These private schools — among the country’s very toniest — already represent self-segregation from the common-ness of public education. The student body in Washington’s public schools is 68 percent African-American, 18 percent Hispanic, and 10 percent white. Over 80 percent of D.C. families are classified as low-income.

At Georgetown Day School, one of those abandoning AP, the demographic numbers are flipped. Fully 61 percent of students are white, 15 percent are African-American, and fewer than 4 percent are Hispanic. Annual tuition runs from around $35,000 to $40,000, for a total pre-K-12 cost of around half a million dollars. Note: It would take someone earning the federal minimum wage ($7.25 an hour) over 30 years to make enough money to pay that bill for one child — assuming the entire paycheck was devoted to Georgetown Day (i.e., forgoing spending on food, housing, transportation, etc.). These are mostly rich, mostly white places where fortunate kids go to be among, well, other fortunate kids.

But these schools aren’t content to simply allow rich families to opt out of attending school with a representatively diverse group of nonwealthy peers. By abandoning the AP curriculum, they’re seceding that little bit further from the educational experiences available to other, not-rich kids in their community and country.

In the public schools, the AP curriculum is a key rung on the upward mobility ladder. It’s one of the only ways that public school kids like me could access academically rigorous instruction. The AP was rich in detailed academic content (which one private school teacher in the Post story decried as “minutiae”). AP courses tended to be taught by my high school’s most interesting and talented teachers. Finally, the AP gives kids across the country a chance to prove their abilities against a common testing benchmark. Score a 5 on the AP chemistry test, and you’ve proven yourself “extremely qualified,” whether or not attending your school cost your parents the equivalent of a Lexus in tuition that year (or a $1.2 million mortgage).

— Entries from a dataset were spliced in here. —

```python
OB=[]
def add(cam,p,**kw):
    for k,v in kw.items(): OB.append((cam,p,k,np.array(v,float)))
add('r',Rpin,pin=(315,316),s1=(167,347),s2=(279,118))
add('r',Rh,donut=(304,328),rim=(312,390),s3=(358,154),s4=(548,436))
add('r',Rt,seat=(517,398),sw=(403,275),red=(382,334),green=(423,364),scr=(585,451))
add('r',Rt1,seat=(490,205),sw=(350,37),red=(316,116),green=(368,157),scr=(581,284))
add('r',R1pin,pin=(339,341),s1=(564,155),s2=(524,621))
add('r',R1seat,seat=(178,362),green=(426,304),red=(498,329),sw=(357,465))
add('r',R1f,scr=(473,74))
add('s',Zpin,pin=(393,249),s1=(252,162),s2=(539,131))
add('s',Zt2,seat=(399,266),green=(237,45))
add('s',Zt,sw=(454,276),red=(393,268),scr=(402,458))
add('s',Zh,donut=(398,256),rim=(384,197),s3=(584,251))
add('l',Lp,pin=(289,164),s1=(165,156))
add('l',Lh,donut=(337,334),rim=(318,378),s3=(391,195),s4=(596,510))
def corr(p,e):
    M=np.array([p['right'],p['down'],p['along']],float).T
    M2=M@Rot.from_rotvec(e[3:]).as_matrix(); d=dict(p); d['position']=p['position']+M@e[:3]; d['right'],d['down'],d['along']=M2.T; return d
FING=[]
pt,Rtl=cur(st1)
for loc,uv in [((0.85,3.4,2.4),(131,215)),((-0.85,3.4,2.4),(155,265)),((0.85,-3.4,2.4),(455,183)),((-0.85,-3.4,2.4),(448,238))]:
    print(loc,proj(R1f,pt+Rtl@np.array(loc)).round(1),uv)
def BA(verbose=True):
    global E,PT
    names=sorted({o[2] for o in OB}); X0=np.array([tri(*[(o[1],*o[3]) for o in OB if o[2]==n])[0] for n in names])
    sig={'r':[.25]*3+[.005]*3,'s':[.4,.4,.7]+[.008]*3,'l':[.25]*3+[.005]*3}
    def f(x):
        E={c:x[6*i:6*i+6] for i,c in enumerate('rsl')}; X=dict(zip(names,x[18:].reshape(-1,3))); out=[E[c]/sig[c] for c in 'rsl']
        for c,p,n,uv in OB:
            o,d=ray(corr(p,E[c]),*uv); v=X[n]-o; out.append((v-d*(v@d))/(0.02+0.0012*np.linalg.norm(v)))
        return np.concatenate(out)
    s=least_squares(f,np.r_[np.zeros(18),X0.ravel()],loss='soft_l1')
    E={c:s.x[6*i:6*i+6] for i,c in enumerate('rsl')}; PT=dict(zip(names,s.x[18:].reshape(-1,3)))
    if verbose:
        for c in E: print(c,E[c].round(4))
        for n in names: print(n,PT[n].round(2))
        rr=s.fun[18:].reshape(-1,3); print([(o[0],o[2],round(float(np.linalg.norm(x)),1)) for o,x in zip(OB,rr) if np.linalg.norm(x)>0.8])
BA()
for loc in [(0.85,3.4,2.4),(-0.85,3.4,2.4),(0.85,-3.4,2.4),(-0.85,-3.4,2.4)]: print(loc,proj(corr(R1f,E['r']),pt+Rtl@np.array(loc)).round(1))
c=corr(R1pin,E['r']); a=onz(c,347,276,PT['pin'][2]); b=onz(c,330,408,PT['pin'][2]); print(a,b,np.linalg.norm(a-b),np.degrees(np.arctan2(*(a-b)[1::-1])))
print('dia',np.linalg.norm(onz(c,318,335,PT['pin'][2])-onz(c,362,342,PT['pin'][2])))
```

But this isn’t a decision about the substance of AP courses so much as it’s about branding for the privileged communities whose children attend these schools. It’s about showing that their campuses are “hubs of global learning” and so forth.

If your parents are dropping a luxury car’s worth on your education each year, that sort of meritocratic standard isn’t especially helpful. At that price tag, your school can afford to opt out of that benchmark because it trusts — honestly, it knows — that the privilege of its students’ families doesn’t need validation from measurable success on the AP tests. These kids don’t need access to rigorous coursework before they face college-level academic challenges. They don’t need the college credit — and tuition savings — that come with high scores on AP tests. Indeed, the very notion that AP helps less wealthy students climb up is proof that it’s not sufficiently exclusive, elite, and prestigious for these scions of privilege.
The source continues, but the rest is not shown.